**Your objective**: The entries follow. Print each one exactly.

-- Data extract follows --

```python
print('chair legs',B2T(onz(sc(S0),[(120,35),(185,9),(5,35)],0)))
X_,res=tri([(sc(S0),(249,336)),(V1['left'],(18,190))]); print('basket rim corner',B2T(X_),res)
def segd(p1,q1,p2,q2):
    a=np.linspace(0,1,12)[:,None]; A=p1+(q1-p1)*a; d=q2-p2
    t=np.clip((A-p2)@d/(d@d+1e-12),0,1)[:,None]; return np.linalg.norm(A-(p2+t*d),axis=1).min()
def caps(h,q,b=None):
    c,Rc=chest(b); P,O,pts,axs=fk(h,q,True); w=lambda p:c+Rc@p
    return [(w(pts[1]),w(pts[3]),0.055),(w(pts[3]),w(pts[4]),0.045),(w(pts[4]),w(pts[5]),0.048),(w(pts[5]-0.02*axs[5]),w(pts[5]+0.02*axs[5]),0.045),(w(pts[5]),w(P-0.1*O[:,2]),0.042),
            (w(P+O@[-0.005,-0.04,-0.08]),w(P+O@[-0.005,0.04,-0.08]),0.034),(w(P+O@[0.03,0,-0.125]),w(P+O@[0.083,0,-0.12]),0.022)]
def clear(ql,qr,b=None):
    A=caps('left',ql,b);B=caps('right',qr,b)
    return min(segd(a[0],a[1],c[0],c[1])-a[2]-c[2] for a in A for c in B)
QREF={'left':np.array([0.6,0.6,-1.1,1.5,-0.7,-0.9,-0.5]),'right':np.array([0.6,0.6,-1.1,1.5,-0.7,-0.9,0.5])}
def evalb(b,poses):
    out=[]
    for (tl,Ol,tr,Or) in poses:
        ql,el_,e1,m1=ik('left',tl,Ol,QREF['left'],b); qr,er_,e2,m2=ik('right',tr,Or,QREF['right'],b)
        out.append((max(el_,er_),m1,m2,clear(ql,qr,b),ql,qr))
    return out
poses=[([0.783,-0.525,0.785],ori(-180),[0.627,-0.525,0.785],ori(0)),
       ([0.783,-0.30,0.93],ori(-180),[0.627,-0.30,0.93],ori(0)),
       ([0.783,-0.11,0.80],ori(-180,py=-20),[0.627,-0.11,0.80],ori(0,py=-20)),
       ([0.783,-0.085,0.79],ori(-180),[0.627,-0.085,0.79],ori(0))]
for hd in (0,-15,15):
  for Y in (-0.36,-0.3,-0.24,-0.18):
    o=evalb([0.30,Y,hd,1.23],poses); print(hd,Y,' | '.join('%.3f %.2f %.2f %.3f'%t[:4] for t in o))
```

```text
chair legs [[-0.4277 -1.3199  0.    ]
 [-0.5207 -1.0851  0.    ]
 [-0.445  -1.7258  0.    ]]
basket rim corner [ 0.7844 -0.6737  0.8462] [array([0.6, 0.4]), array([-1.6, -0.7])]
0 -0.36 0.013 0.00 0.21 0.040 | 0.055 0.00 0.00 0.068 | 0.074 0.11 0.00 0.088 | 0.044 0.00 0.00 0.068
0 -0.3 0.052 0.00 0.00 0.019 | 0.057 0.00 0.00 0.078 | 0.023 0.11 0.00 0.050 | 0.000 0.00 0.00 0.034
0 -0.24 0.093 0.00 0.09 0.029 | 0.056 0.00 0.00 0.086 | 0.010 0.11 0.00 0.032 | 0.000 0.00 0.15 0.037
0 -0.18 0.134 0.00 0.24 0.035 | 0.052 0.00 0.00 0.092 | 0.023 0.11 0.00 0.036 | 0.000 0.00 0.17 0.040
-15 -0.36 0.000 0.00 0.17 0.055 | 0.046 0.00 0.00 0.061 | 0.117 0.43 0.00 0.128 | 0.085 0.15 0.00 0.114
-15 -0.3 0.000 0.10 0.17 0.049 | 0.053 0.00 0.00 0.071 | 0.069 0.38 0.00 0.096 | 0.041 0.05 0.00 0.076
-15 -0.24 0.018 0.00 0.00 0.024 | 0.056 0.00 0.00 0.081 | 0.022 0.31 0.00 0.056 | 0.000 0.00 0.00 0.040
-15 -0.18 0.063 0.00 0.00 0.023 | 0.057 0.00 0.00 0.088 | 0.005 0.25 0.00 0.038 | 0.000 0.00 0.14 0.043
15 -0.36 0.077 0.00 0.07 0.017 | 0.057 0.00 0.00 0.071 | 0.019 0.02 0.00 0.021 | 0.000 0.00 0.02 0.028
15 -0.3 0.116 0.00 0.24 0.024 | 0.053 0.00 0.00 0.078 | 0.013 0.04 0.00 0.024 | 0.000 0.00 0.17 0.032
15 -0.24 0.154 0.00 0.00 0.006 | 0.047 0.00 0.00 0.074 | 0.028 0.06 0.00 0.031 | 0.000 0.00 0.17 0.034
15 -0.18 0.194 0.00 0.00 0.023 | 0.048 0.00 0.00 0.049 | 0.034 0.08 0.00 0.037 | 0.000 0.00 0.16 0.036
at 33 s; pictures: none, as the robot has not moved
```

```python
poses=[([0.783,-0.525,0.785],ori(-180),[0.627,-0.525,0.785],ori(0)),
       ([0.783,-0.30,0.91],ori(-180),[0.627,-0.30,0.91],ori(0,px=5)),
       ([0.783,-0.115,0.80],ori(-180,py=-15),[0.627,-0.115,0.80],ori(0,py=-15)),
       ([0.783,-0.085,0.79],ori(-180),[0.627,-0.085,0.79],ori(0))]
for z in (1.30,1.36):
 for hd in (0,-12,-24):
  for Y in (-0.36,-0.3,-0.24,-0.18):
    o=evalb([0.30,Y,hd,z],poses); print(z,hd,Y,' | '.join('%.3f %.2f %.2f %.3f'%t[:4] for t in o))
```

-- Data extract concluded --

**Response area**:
```python
print('chair legs',B2T(onz(sc(S0),[(120,35),(185,9),(5,35)],0)))
X_,res=tri([(sc(S0),(249,336)),(V1['left'],(18,190))]); print('basket rim corner',B2T(X_),res)
def segd(p1,q1,p2,q2):
    a=np.linspace(0,1,12)[:,None]; A=p1+(q1-p1)*a; d=q2-p2
    t=np.clip((A-p2)@d/(d@d+1e-12),0,1)[:,None]; return np.linalg.norm(A-(p2+t*d),axis=1).min()
def caps(h,q,b=None):
    c,Rc=chest(b); P,O,pts,axs=fk(h,q,True); w=lambda p:c+Rc@p
    return [(w(pts[1]),w(pts[3]),0.055),(w(pts[3]),w(pts[4]),0.045),(w(pts[4]),w(pts[5]),0.048),(w(pts[5]-0.02*axs[5]),w(pts[5]+0.02*axs[5]),0.045),(w(pts[5]),w(P-0.1*O[:,2]),0.042),
            (w(P+O@[-0.005,-0.04,-0.08]),w(P+O@[-0.005,0.04,-0.08]),0.034),(w(P+O@[0.03,0,-0.125]),w(P+O@[0.083,0,-0.12]),0.022)]
def clear(ql,qr,b=None):
    A=caps('left',ql,b);B=caps('right',qr,b)
    return min(segd(a[0],a[1],c[0],c[1])-a[2]-c[2] for a in A for c in B)
QREF={'left':np.array([0.6,0.6,-1.1,1.5,-0.7,-0.9,-0.5]),'right':np.array([0.6,0.6,-1.1,1.5,-0.7,-0.9,0.5])}
def evalb(b,poses):
    out=[]
    for (tl,Ol,tr,Or) in poses:
        ql,el_,e1,m1=ik('left',tl,Ol,QREF['left'],b); qr,er_,e2,m2=ik('right',tr,Or,QREF['right'],b)
        out.append((max(el_,er_),m1,m2,clear(ql,qr,b),ql,qr))
    return out
poses=[([0.783,-0.525,0.785],ori(-180),[0.627,-0.525,0.785],ori(0)),
       ([0.783,-0.30,0.93],ori(-180),[0.627,-0.30,0.93],ori(0)),
       ([0.783,-0.11,0.80],ori(-180,py=-20),[0.627,-0.11,0.80],ori(0,py=-20)),
       ([0.783,-0.085,0.79],ori(-180),[0.627,-0.085,0.79],ori(0))]
for hd in (0,-15,15):
  for Y in (-0.36,-0.3,-0.24,-0.18):
    o=evalb([0.30,Y,hd,1.23],poses); print(hd,Y,' | '.join('%.3f %.2f %.2f %.3f'%t[:4] for t in o))
```

```text
chair legs [[-0.4277 -1.3199  0.    ]
 [-0.5207 -1.0851  0.    ]
 [-0.445  -1.7258  0.    ]]
basket rim corner [ 0.7844 -0.6737  0.8462] [array([0.6, 0.4]), array([-1.6, -0.7])]
0 -0.36 0.013 0.00 0.21 0.040 | 0.055 0.00 0.00 0.068 | 0.074 0.11 0.00 0.088 | 0.044 0.00 0.00 0.068
0 -0.3 0.052 0.00 0.00 0.019 | 0.057 0.00 0.00 0.078 | 0.023 0.11 0.00 0.050 | 0.000 0.00 0.00 0.034
0 -0.24 0.093 0.00 0.09 0.029 | 0.056 0.00 0.00 0.086 | 0.010 0.11 0.00 0.032 | 0.000 0.00 0.15 0.037
0 -0.18 0.134 0.00 0.24 0.035 | 0.052 0.00 0.00 0.092 | 0.023 0.11 0.00 0.036 | 0.000 0.00 0.17 0.040
-15 -0.36 0.000 0.00 0.17 0.055 | 0.046 0.00 0.00 0.061 | 0.117 0.43 0.00 0.128 | 0.085 0.15 0.00 0.114
-15 -0.3 0.000 0.10 0.17 0.049 | 0.053 0.00 0.00 0.071 | 0.069 0.38 0.00 0.096 | 0.041 0.05 0.00 0.076
-15 -0.24 0.018 0.00 0.00 0.024 | 0.056 0.00 0.00 0.081 | 0.022 0.31 0.00 0.056 | 0.000 0.00 0.00 0.040
-15 -0.18 0.063 0.00 0.00 0.023 | 0.057 0.00 0.00 0.088 | 0.005 0.25 0.00 0.038 | 0.000 0.00 0.14 0.043
15 -0.36 0.077 0.00 0.07 0.017 | 0.057 0.00 0.00 0.071 | 0.019 0.02 0.00 0.021 | 0.000 0.00 0.02 0.028
15 -0.3 0.116 0.00 0.24 0.024 | 0.053 0.00 0.00 0.078 | 0.013 0.04 0.00 0.024 | 0.000 0.00 0.17 0.032
15 -0.24 0.154 0.00 0.00 0.006 | 0.047 0.00 0.00 0.074 | 0.028 0.06 0.00 0.031 | 0.000 0.00 0.17 0.034
15 -0.18 0.194 0.00 0.00 0.023 | 0.048 0.00 0.00 0.049 | 0.034 0.08 0.00 0.037 | 0.000 0.00 0.16 0.036
at 33 s; pictures: none, as the robot has not moved
```

```python
poses=[([0.783,-0.525,0.785],ori(-180),[0.627,-0.525,0.785],ori(0)),
       ([0.783,-0.30,0.91],ori(-180),[0.627,-0.30,0.91],ori(0,px=5)),
       ([0.783,-0.115,0.80],ori(-180,py=-15),[0.627,-0.115,0.80],ori(0,py=-15)),
       ([0.783,-0.085,0.79],ori(-180),[0.627,-0.085,0.79],ori(0))]
for z in (1.30,1.36):
 for hd in (0,-12,-24):
  for Y in (-0.36,-0.3,-0.24,-0.18):
    o=evalb([0.30,Y,hd,z],poses); print(z,hd,Y,' | '.join('%.3f %.2f %.2f %.3f'%t[:4] for t in o))
```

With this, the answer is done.